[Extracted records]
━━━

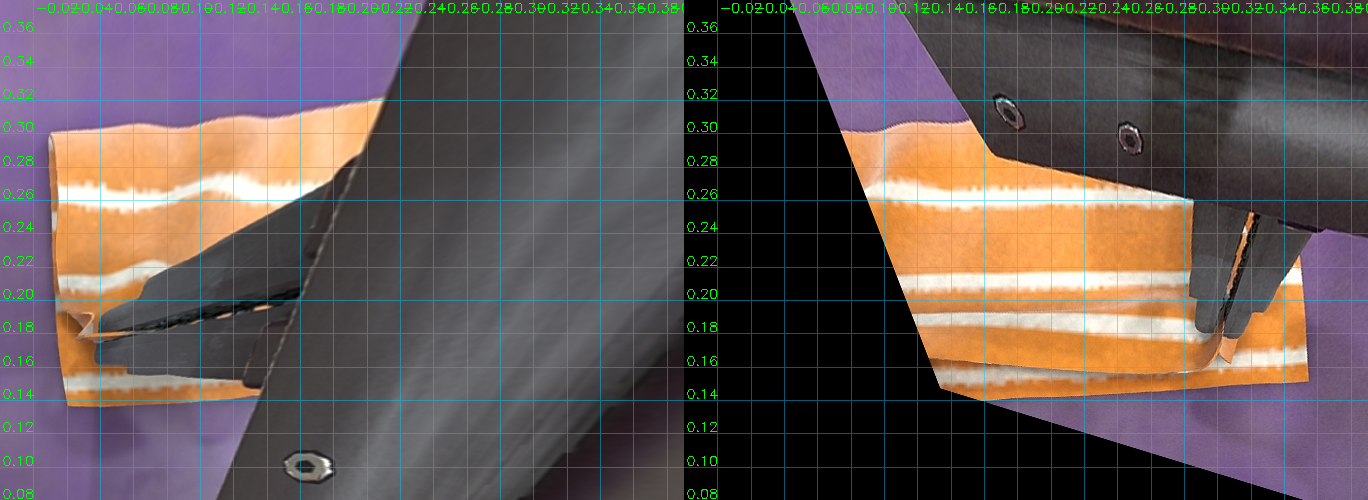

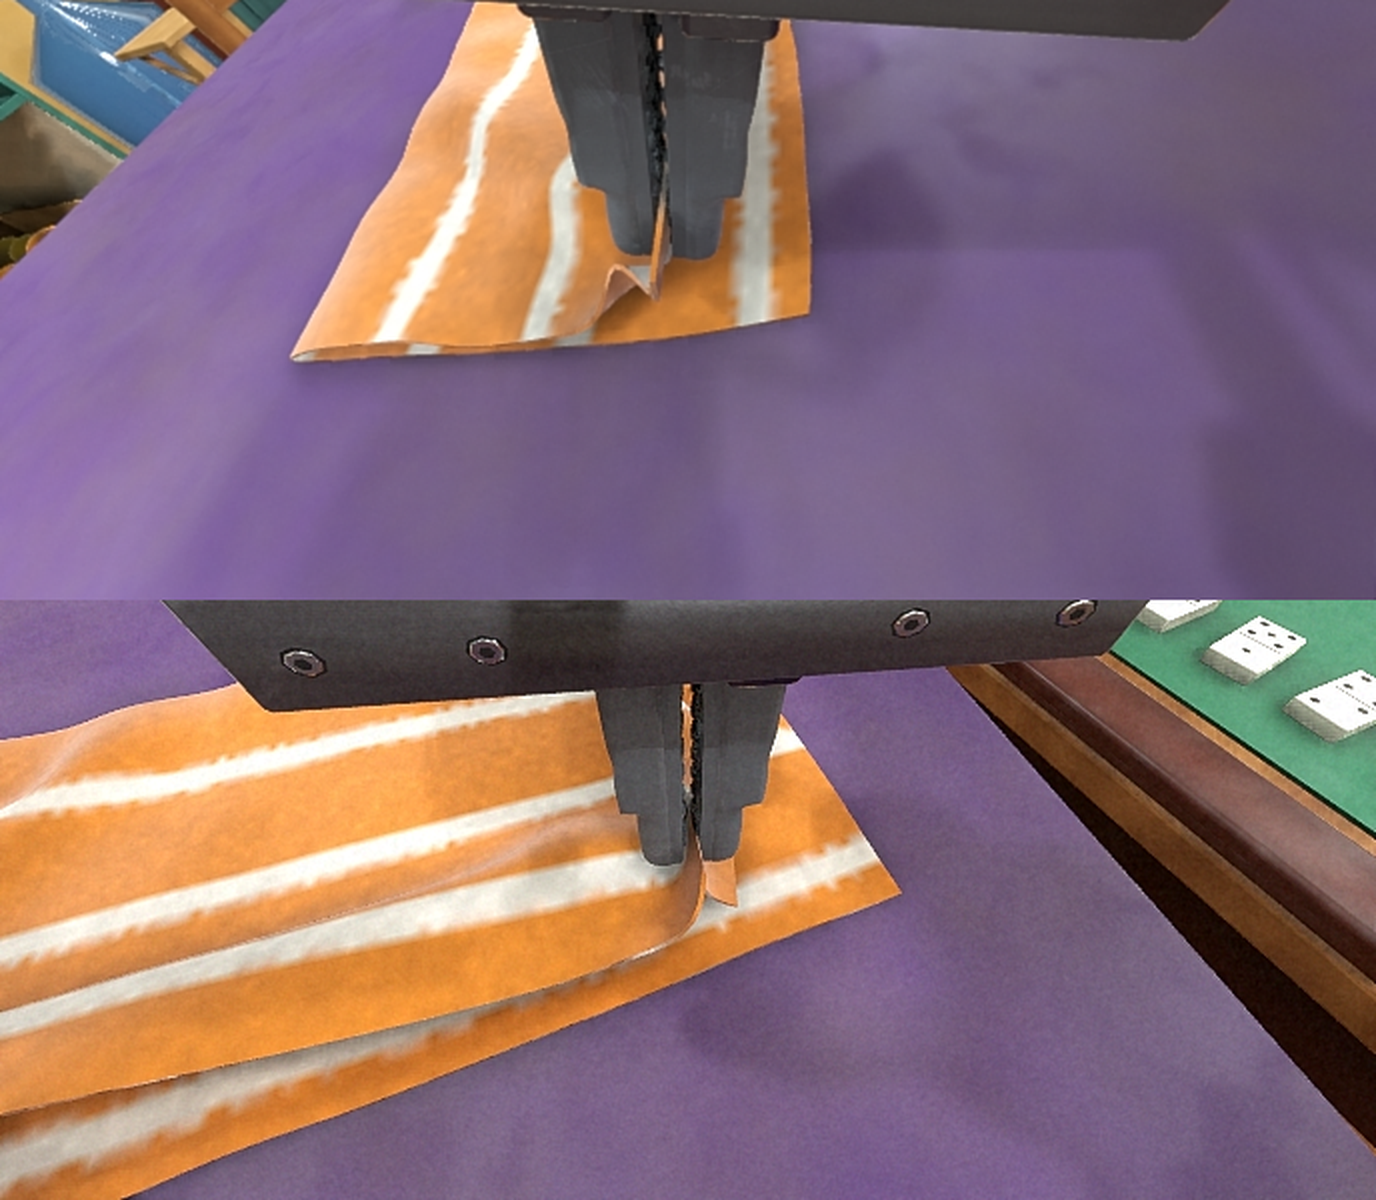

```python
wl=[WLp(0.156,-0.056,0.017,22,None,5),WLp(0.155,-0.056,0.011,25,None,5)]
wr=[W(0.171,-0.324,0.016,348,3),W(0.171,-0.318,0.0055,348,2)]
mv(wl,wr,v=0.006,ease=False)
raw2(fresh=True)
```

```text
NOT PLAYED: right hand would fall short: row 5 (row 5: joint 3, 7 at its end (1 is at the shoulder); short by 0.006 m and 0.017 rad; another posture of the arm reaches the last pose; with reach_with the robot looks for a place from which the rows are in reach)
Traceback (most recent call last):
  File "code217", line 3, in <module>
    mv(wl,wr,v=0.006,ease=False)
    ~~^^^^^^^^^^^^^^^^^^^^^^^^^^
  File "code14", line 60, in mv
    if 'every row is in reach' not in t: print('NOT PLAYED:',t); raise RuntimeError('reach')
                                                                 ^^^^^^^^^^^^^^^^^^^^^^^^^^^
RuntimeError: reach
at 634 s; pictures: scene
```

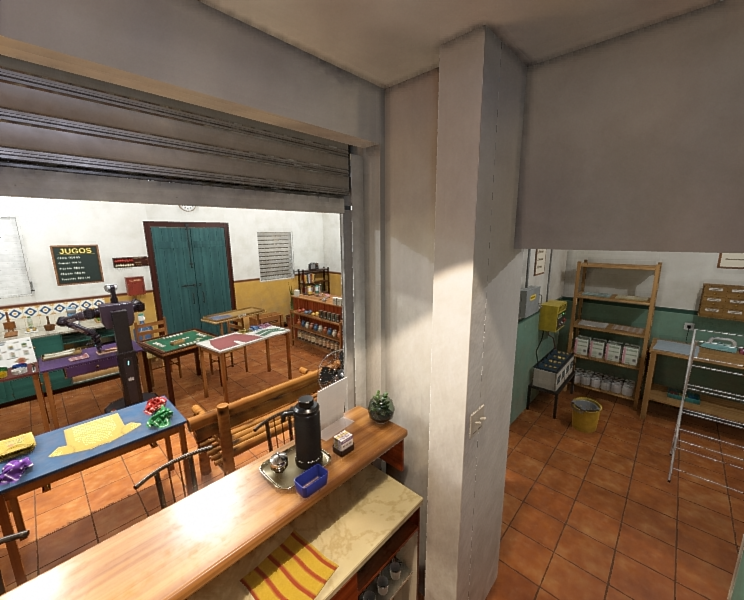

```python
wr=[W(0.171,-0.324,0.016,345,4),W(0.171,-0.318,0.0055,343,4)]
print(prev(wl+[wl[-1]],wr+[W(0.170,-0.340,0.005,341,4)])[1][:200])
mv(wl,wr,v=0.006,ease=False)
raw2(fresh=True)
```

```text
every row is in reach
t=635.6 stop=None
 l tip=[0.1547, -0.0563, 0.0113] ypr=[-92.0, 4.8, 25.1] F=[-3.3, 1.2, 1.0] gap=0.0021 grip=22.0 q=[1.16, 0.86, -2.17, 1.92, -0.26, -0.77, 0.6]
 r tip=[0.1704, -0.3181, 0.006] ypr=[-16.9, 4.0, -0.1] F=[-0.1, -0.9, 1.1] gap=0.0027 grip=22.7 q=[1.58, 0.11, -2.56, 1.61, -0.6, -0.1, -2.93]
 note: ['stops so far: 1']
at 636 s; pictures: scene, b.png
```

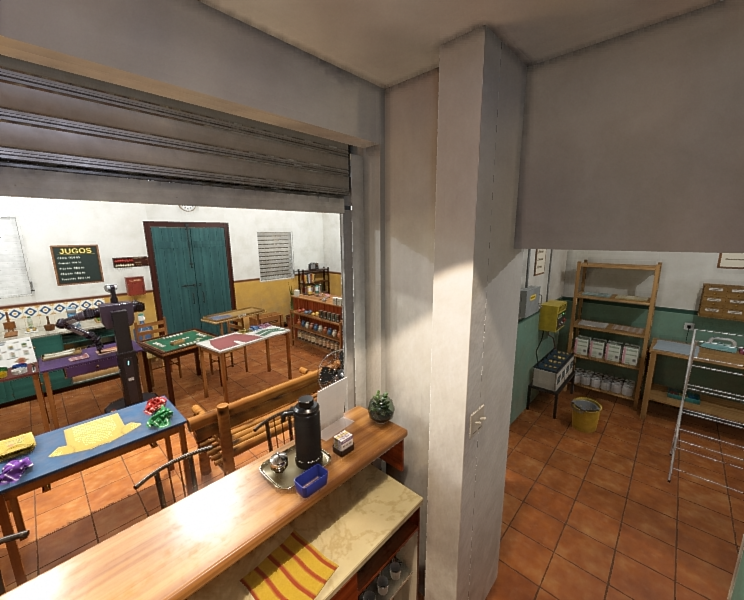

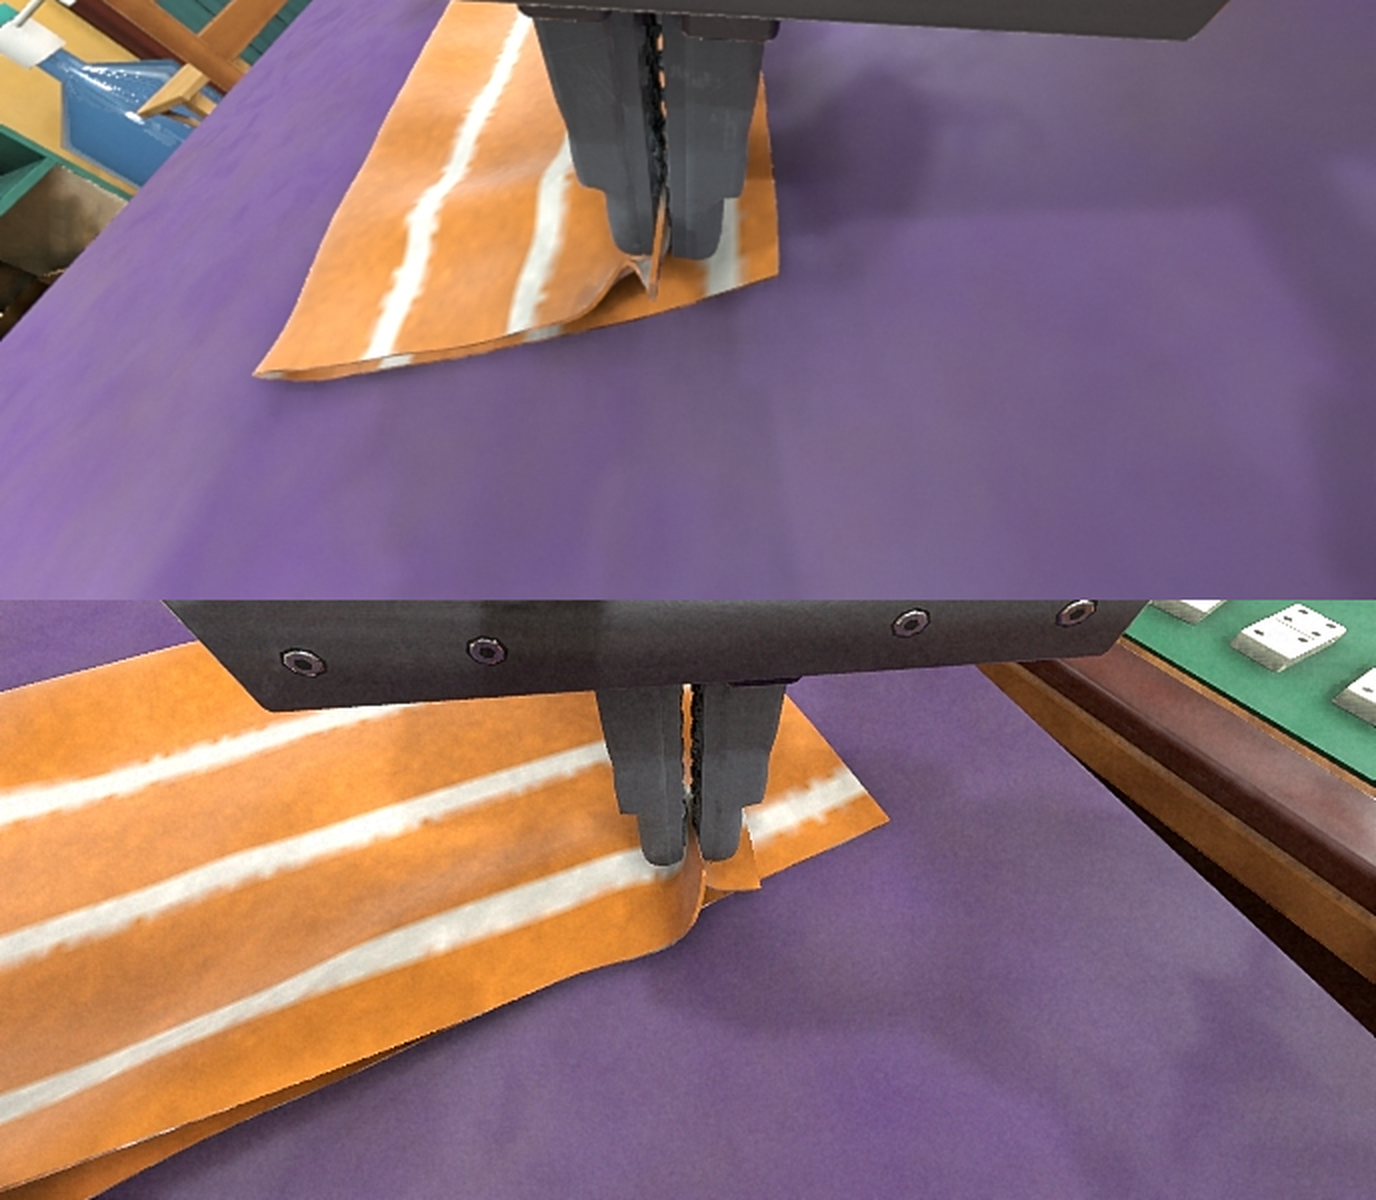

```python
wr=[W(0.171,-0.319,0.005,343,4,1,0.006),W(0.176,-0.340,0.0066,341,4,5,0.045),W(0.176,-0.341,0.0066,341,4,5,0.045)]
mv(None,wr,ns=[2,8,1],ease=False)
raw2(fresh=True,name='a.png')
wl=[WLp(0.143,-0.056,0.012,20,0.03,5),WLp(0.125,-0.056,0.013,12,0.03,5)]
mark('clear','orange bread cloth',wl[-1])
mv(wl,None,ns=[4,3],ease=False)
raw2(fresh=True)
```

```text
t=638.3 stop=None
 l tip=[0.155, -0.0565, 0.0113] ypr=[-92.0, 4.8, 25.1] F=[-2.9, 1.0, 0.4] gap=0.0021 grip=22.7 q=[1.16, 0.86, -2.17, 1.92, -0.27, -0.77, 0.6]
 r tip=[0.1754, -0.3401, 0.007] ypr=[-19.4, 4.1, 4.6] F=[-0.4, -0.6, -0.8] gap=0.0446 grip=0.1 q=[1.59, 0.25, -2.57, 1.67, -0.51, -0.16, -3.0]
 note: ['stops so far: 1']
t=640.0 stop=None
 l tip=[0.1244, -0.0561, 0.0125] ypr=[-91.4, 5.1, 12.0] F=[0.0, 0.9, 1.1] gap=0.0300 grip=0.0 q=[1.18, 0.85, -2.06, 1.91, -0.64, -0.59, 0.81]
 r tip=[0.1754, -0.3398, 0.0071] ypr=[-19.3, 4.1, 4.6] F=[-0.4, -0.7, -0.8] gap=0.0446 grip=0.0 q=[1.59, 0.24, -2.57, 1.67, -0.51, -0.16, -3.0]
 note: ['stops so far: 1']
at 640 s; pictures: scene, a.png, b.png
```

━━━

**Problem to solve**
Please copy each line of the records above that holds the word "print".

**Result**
    if 'every row is in reach' not in t: print('NOT PLAYED:',t); raise RuntimeError('reach')
print(prev(wl+[wl[-1]],wr+[W(0.170,-0.340,0.005,341,4)])[1][:200])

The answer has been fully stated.